February 8, 2006
The Nanny State Comes to the Chesapeake
By Trevor Bothwell

Apparently not content to confine their legislative excess to Wal-Mart and small business, Maryland Democrats now are threatening the property rights of Maryland boaters, proposing a new bill ostensibly aimed at nothing more than attempting to “protect us from ourselves.”

House Bill 140 is a deplorable and intrusive bit of legislation that would require every individual on a boat to wear a personal flotation device (PFD) while the boat is underway. This bill not only requires the boat’s operator to wear a PFD but also specifically “prohibits an individual from operating or allowing the operation of a vessel while there is present in the vessel an individual not wearing a PFD…” and “[applies] regardless of [an individual’s] age or size of the vessel.”

Considering the fact that federal law already requires all boats to contain one properly-sized personal flotation device for every individual onboard, this bill is a gratuitous display of legislative overreach that all too clearly gives the impression that the state rather than the individual knows what is in the best interest of individual citizens.

One normally would assume that the absurdity of such legislation would defy explanation, but far too many Maryland legislators apparently are either unaware of or unconcerned about the importance of private property rights and the concept of personal responsibility.

The most intimate property right one possesses is the right to own one’s body (let pro-choice Democrats refute that one). In short, if an individual boater feels the need to wear a personal flotation device while on the water, he will do so whether the state mandates it or not. A cursory glance around the Chesapeake Bay on a summer weekend afternoon validates this argument. Maryland’s waterways have been filled for years with hobbyists who fish in small boats and wear life vests for their own wellbeing.

However, given that current state law requires only small children on boats 21 feet or less in length to wear PFDs at all times, it seems there’s even more at play here than a superfluous concern for our safety. According to Boating Statistics 2004, published by the U.S. Coast Guard in September 2005, there were 206,681 motorboats registered in Maryland in 2004 and only 16 boating fatalities. Boating certainly can be a dangerous activity, but these numbers indicate that it is undeniably safe if people are smart about it and observe existing laws.

In this light, one could be forgiven for wondering whether this bill is just another ploy by Maryland legislators to stuff state coffers at the expense of our liberties, along the same line as red light cameras and night vision goggles issued to Maryland troopers to enforce seat belt laws (a project wisely discontinued by Governor Bob Ehrlich last year). Indeed, tucked away at the end of HB 140 is a section estimating that state revenues are expected to increase by as much as $700,000 by fiscal year 2007 as a result of this new law, which would allow the state to fine first-time offenders as much as $500 and slap them with a misdemeanor. A subsequent offense could carry a fine of up to $1,000 or imprisonment up to a year, or both (!). All for conducting oneself in a manner that is perfectly legal today.
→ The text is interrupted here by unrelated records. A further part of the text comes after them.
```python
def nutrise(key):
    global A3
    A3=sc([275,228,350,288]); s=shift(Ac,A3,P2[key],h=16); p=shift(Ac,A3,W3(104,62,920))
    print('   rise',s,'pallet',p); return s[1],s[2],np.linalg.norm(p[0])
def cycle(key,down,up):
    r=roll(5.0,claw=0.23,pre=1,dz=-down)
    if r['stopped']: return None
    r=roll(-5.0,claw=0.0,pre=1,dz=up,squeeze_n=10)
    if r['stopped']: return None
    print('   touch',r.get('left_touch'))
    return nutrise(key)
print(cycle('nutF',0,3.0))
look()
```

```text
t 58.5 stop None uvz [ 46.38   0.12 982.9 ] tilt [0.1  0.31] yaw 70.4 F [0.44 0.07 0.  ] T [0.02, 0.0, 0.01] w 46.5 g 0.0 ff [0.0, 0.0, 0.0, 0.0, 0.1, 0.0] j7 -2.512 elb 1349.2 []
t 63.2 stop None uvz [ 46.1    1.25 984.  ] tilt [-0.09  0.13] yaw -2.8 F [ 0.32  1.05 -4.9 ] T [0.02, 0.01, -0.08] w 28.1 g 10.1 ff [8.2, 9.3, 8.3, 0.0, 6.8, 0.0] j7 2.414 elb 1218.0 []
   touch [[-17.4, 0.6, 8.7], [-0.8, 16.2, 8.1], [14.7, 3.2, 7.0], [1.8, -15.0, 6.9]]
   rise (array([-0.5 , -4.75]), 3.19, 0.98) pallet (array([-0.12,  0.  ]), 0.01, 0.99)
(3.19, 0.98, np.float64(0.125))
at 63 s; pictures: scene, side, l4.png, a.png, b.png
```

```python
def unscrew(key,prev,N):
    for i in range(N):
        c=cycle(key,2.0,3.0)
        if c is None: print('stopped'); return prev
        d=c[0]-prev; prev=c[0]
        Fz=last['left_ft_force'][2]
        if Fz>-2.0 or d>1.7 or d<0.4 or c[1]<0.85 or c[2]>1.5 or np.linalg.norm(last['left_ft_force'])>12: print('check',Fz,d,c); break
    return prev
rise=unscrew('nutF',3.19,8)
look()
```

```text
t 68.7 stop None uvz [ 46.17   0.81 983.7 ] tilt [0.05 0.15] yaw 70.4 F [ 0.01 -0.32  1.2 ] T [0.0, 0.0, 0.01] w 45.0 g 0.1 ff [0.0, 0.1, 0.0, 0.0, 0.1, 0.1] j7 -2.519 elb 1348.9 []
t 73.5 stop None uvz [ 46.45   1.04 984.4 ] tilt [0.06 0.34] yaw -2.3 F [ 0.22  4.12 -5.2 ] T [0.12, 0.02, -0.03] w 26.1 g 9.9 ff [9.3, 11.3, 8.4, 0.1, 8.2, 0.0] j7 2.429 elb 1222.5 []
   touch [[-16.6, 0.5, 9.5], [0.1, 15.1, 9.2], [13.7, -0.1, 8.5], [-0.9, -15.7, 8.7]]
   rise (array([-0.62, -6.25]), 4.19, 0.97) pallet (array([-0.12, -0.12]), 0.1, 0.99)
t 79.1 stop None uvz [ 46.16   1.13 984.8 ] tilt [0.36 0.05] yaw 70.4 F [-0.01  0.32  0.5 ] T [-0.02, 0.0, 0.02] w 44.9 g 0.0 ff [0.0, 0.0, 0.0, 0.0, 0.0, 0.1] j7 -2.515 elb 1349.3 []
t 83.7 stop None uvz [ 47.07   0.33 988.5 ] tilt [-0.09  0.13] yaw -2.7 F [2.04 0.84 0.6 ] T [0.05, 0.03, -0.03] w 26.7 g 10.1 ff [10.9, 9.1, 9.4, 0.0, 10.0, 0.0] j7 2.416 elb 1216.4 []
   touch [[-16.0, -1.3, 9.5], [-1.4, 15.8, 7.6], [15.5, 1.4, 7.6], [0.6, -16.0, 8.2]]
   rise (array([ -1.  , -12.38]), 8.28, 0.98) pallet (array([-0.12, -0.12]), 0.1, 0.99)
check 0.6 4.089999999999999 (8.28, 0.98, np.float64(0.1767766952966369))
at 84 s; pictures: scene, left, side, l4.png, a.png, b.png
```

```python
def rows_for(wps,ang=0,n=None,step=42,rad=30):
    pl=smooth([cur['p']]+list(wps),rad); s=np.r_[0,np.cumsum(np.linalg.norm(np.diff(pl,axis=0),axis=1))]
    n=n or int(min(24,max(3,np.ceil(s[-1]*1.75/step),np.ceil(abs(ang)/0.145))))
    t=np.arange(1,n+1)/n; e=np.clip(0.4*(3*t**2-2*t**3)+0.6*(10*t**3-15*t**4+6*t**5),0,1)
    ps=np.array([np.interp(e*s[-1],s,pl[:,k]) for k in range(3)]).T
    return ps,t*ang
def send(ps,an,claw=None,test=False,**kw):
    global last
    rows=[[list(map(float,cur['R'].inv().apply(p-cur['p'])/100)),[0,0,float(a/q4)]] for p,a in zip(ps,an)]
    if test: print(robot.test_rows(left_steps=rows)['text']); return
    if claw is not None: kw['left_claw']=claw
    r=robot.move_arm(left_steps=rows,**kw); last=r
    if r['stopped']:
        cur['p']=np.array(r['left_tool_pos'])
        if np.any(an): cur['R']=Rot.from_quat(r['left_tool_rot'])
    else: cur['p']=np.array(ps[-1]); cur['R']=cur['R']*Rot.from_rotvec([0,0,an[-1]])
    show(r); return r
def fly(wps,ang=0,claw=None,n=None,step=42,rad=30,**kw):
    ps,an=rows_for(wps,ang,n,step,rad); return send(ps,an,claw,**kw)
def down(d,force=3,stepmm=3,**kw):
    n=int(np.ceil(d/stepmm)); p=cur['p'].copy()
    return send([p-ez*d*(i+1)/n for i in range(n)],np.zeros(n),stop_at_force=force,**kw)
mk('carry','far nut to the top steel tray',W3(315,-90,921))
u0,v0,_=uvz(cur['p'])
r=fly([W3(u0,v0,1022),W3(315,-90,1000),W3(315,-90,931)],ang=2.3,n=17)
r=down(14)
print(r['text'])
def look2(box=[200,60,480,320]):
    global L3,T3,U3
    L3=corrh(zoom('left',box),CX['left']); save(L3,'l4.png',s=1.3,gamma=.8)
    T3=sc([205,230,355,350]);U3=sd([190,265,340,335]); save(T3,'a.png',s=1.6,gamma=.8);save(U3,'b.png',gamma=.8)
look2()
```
Alas, it is becoming ever more apparent that our bureaucrats increasingly view taxpayers as little more than revenue generators -- serfs to be exploited through violation of bizarre regulations -- through which these lawmakers can finance pet projects for their own self-gratification.

Yet how odd that so few among us are incensed by such behavior. How strange that so many of us seem oblivious to the idea that if enough freedom-stomping legislation is passed, that eventually we’ll all be guilty of some crime or another, many of which are simply manufactured out of whole cloth at the hands of our politicians.

Whatever Maryland’s motives, perhaps the most offensive aspect of such nanny-statism is the undeniable fact that as government further purports to assume for its citizens the responsibilities individuals should retain for themselves, dependence upon it only increases. Extrapolated to its logical conclusion, such abuse of government authority will slowly encourage and compel citizens to surrender their liberties to the point where we effectively become wards of the state.